The authors take further pains to investigate optimal annuitization ratios for both fixed as well as variable annuities and alternative deferral ages. Additionally, they seek to “realistically calibrate” their model’s parameters, using a matching procedure to select preference parameters so that the model results match the empirically observable assets invested by U.S. workers in tax-qualified defined contribution retirement plans as closely as possible.

Finally, they use the model to analyze the demand for, and welfare consequences of, four alternative approaches. Specifically, they examine the results of claiming Social Security at age 66 versus 67 (without access to deferred income annuities) and of claiming Social Security at age 66 with access to fixed or variable DIAs.

Drawing Conclusions, and What it Means for Advisors

According to the authors, the results of this intricate analysis show that using retirement account assets to purchase at least some fixed deferred income annuities benefits all demographic groups examined. They further find that allowing payout annuities to have a small exposure to equity can additionally enhance welfare.

Nevertheless, for the least educated, delaying claiming Social Security benefits is preferred, according to the authors.

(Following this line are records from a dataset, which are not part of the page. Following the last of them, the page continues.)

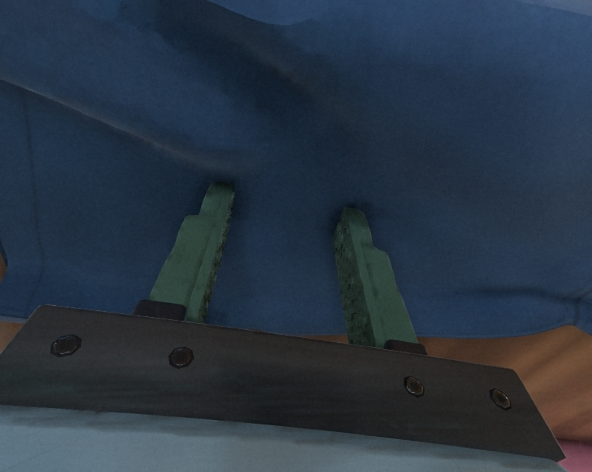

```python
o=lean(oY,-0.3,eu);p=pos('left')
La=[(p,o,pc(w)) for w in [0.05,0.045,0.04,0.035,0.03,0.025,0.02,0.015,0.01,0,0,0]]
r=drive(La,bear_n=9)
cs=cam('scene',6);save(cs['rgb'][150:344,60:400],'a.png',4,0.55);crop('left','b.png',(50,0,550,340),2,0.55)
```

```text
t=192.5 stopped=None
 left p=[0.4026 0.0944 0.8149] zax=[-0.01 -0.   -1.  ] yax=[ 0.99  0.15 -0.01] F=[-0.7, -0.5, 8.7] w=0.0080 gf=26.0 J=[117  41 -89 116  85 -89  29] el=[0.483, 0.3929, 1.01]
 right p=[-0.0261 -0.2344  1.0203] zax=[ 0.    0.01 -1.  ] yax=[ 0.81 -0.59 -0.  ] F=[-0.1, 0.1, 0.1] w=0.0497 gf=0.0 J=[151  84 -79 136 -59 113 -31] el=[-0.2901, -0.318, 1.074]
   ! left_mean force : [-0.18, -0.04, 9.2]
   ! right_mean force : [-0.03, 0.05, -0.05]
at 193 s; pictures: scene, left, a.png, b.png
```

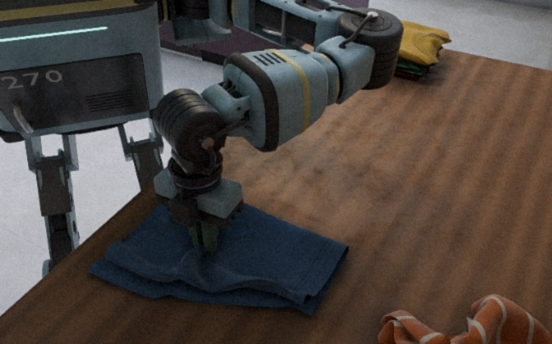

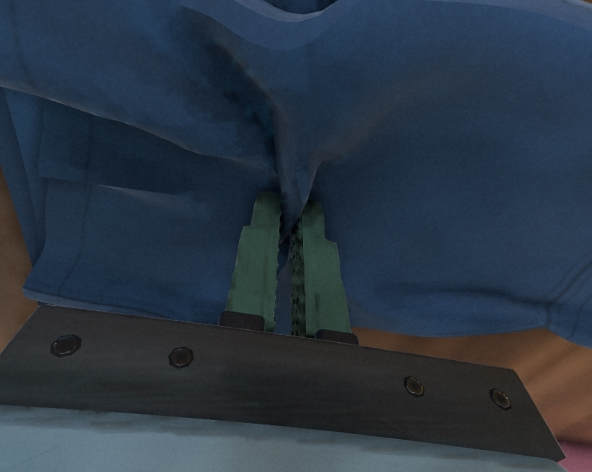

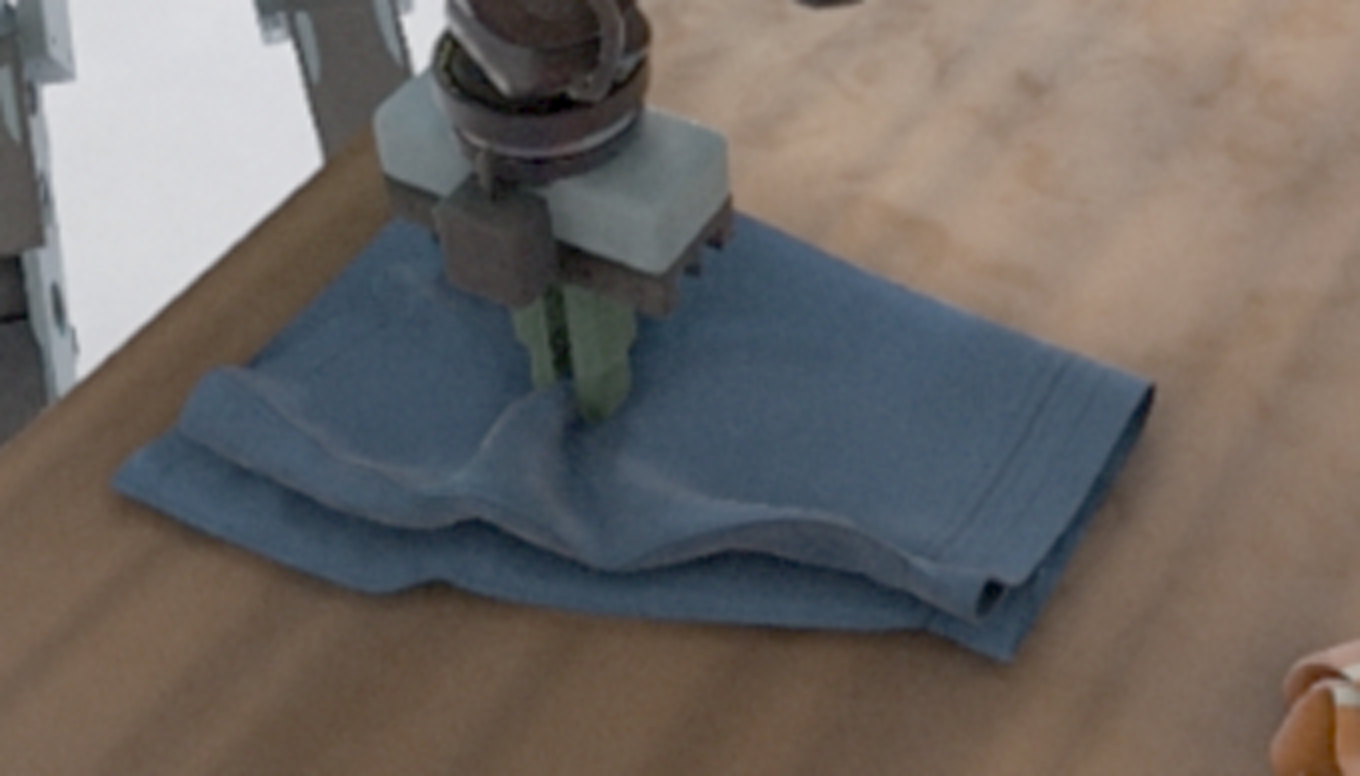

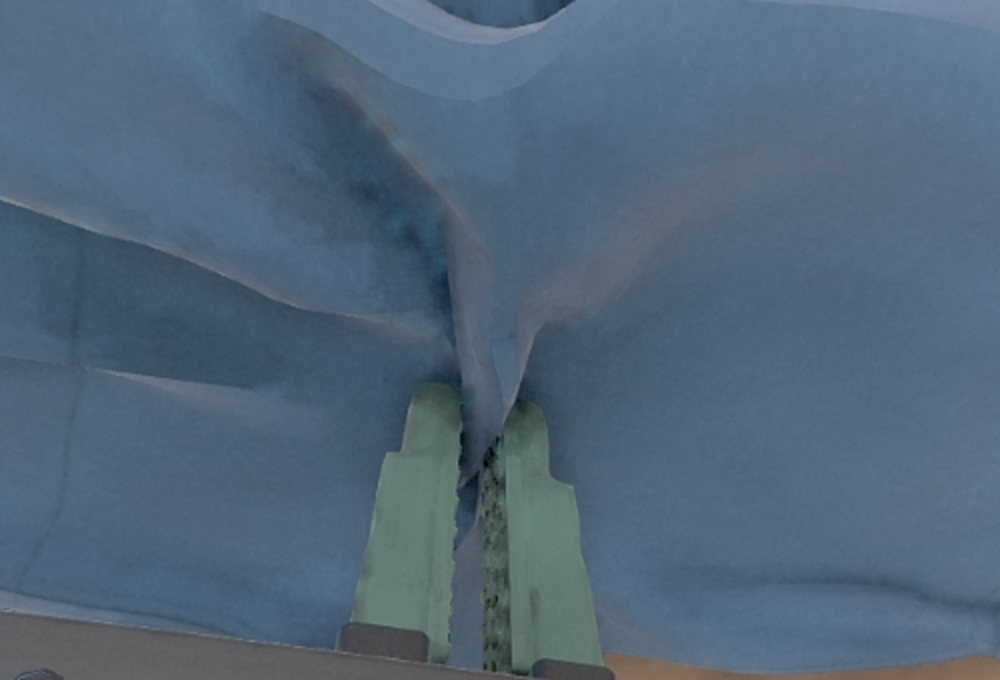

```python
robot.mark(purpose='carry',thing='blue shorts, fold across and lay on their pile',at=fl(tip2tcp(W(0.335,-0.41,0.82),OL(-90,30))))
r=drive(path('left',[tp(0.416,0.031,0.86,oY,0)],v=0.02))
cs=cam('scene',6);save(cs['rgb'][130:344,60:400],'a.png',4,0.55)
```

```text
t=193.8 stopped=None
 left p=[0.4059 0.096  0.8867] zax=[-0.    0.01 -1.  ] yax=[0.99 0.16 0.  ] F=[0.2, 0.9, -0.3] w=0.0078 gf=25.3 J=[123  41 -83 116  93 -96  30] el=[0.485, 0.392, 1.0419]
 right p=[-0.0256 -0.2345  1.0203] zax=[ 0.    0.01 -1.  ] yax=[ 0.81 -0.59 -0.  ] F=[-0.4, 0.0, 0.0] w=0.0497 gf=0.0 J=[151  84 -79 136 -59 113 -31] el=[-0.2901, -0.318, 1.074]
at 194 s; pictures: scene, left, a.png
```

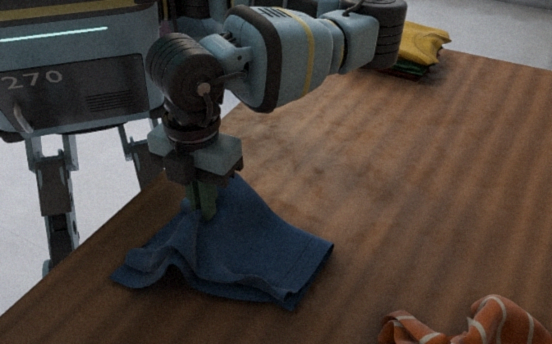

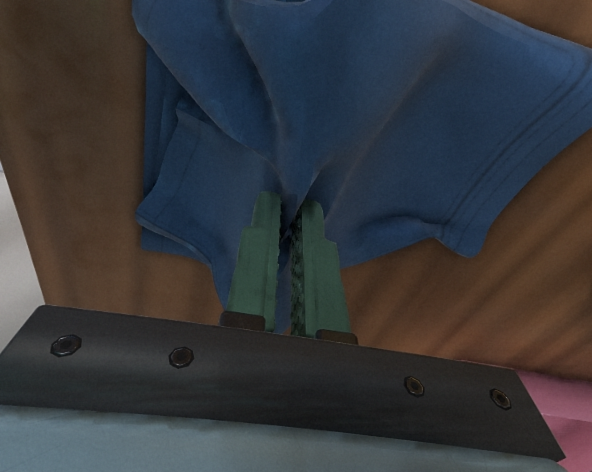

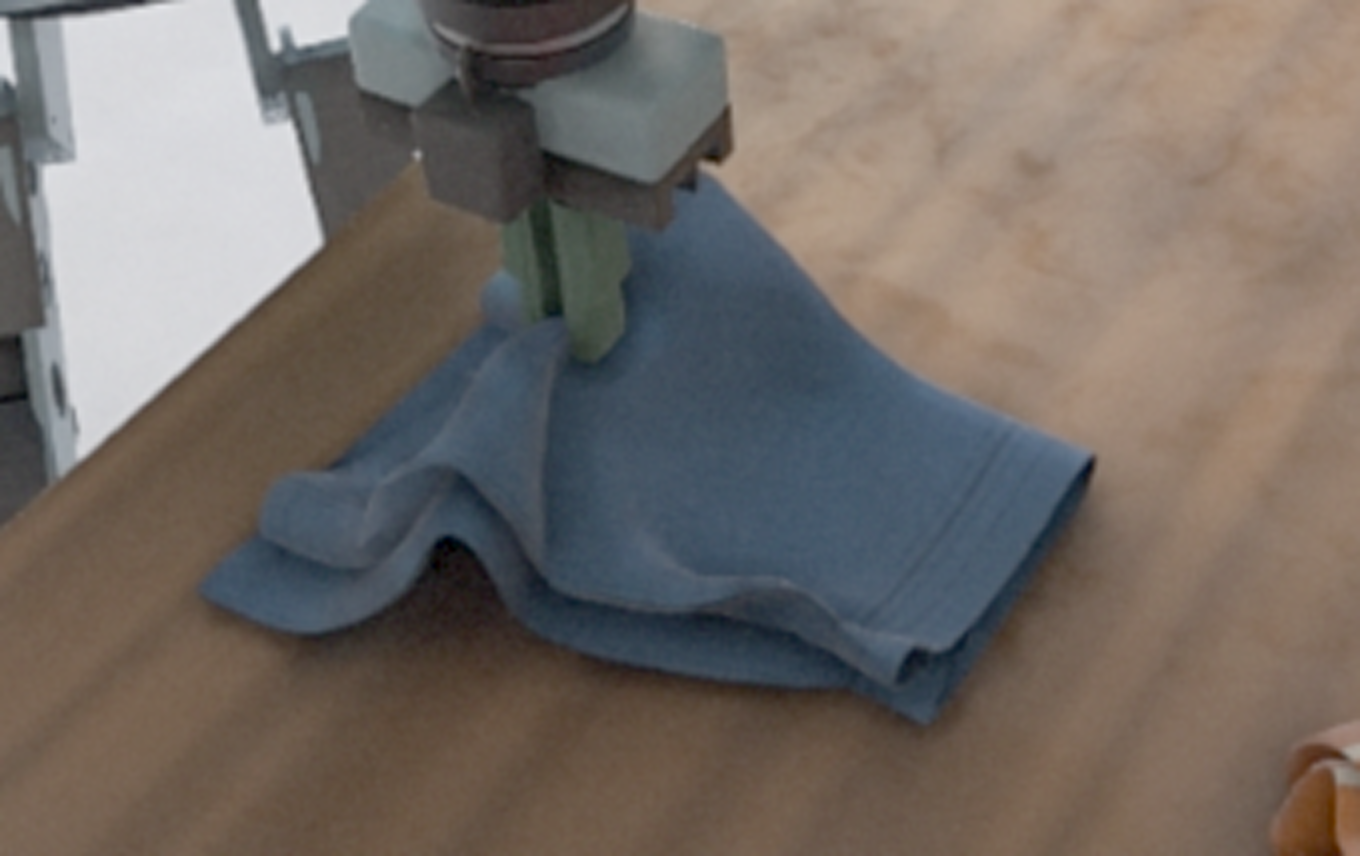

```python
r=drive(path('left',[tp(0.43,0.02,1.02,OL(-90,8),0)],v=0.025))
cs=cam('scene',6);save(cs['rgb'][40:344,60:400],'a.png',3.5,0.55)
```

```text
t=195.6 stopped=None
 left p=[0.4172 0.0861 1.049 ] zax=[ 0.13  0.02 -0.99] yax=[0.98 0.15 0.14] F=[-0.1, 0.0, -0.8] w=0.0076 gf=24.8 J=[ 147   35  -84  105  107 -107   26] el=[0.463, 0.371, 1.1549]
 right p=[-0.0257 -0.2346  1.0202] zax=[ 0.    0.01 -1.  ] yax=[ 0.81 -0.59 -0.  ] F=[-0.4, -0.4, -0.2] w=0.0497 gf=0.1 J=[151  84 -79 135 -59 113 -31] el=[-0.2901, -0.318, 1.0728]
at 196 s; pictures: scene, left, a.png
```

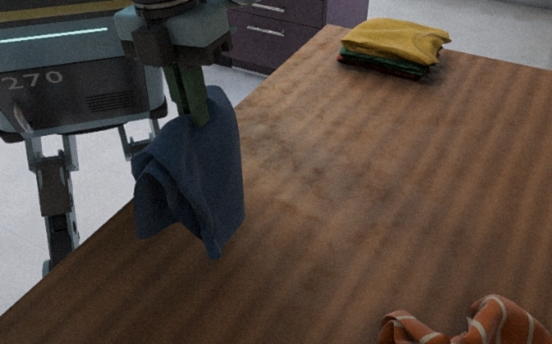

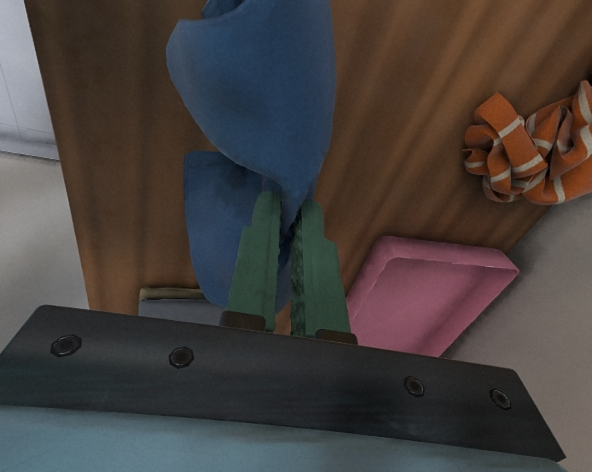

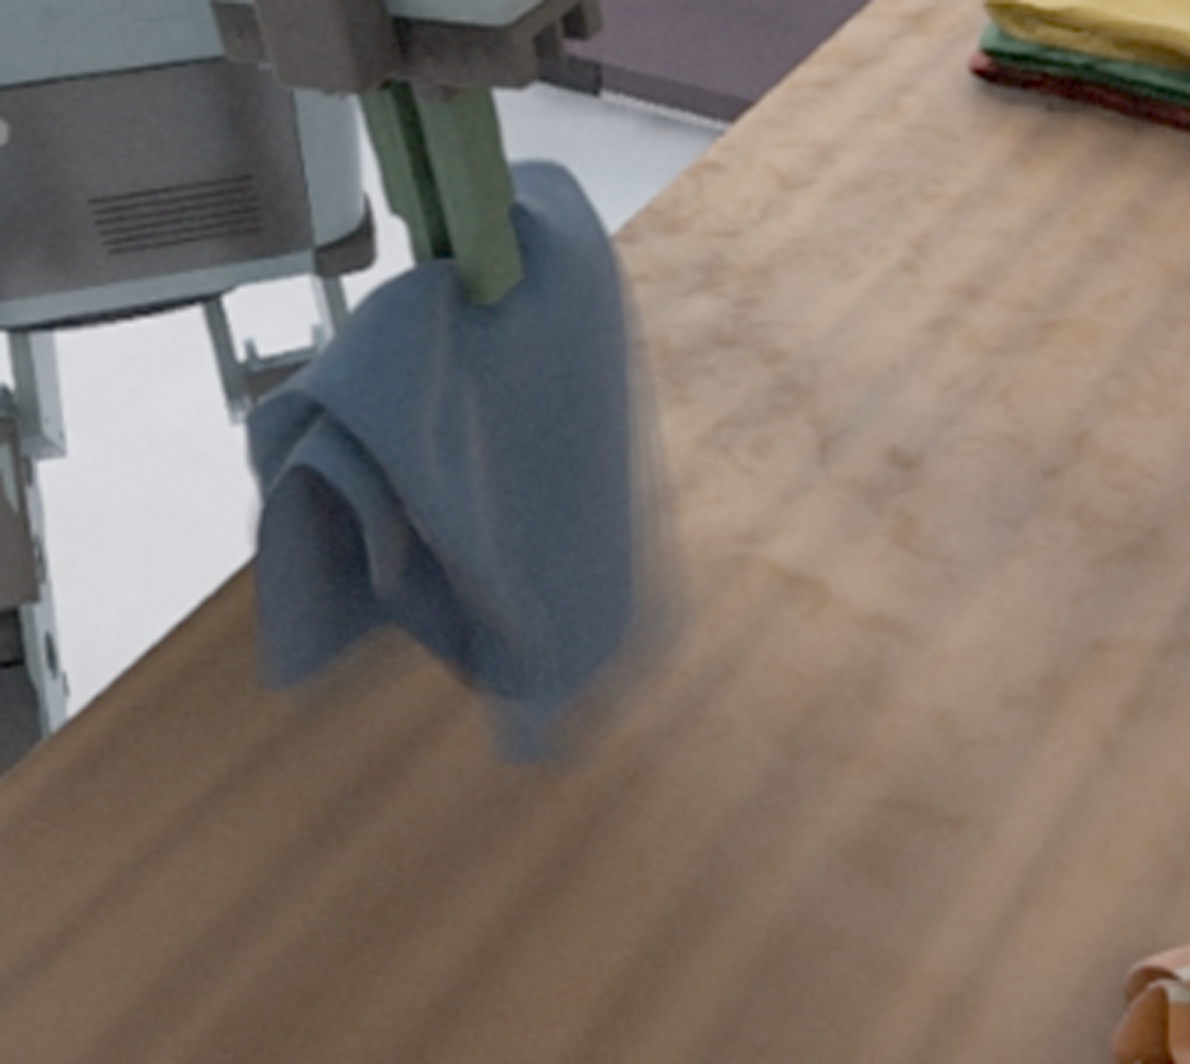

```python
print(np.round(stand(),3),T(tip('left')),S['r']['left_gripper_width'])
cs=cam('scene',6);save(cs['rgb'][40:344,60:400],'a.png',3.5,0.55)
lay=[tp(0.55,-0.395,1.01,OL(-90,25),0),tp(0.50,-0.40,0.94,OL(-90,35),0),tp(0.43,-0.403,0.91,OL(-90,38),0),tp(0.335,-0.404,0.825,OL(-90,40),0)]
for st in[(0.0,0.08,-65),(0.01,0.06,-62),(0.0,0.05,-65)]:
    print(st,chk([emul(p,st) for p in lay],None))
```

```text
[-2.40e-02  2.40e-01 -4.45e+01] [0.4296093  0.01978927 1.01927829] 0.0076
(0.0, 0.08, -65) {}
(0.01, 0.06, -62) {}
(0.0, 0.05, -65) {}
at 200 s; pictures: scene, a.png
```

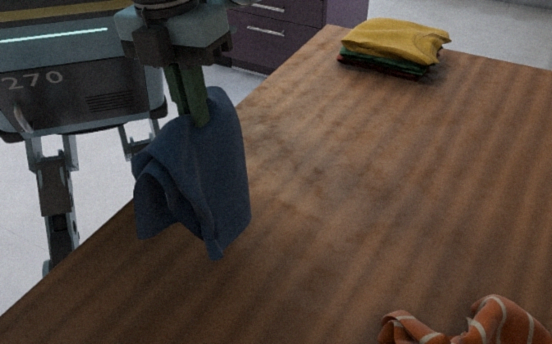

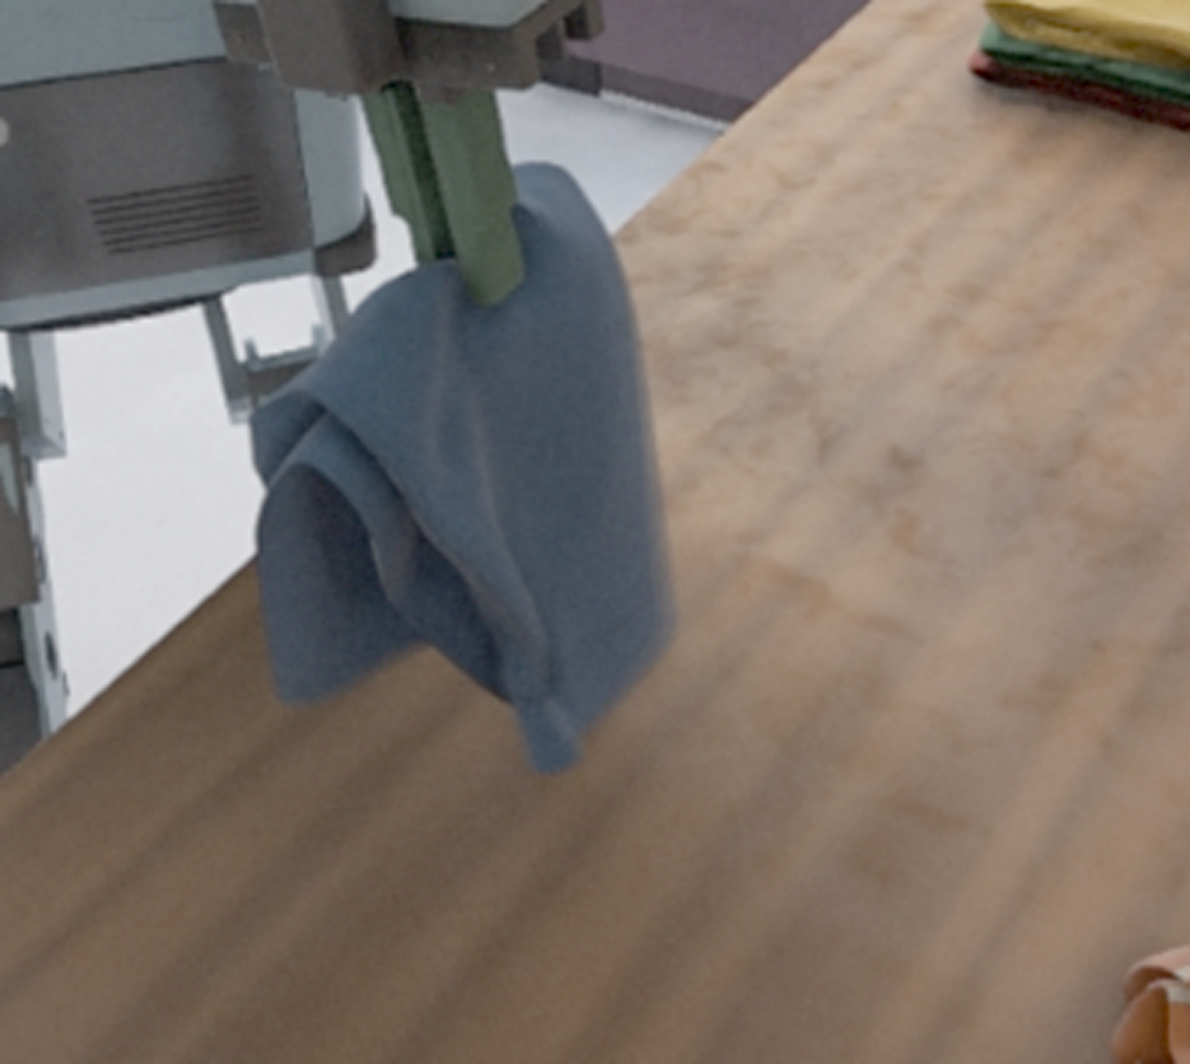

There are a variety of reasons for this, including the fact that the least educated tend to be the lowest earners, and thus optimized Social Security claiming decisions will simply have a greater impact on their overall lifetime wealth. Another consideration is the relative simplicity of delayed Social Security claiming in comparison to other strategies that involve carefully timed taxable distributions and annuity purchases.

“Lower educated retirees … fare much better if they delay claiming and use retirement assets to bridge their consumption needs, versus buying DIAs,” the authors suggest. “This is because the least educated have a higher Social Security replacement rate and a higher mortality risk, whereas the better educated receive relatively lower Social Security benefits and can anticipate longer lifetimes.”

According to the report authors, the welfare gains available from optimized utilization of annuities and careful Social Security claiming typically range between $25,000 and $50,000.

One important caveat in the report is that current regulatory policy stipulates that variable annuities are disallowed as qualified longevity annuity contracts within U.S. retirement plans. The authors suggest that this policy may warrant reconsideration, as their results show well-designed and affordably priced variable deferred income annuities in retirement plan portfolios can markedly enhance retiree financial well-being.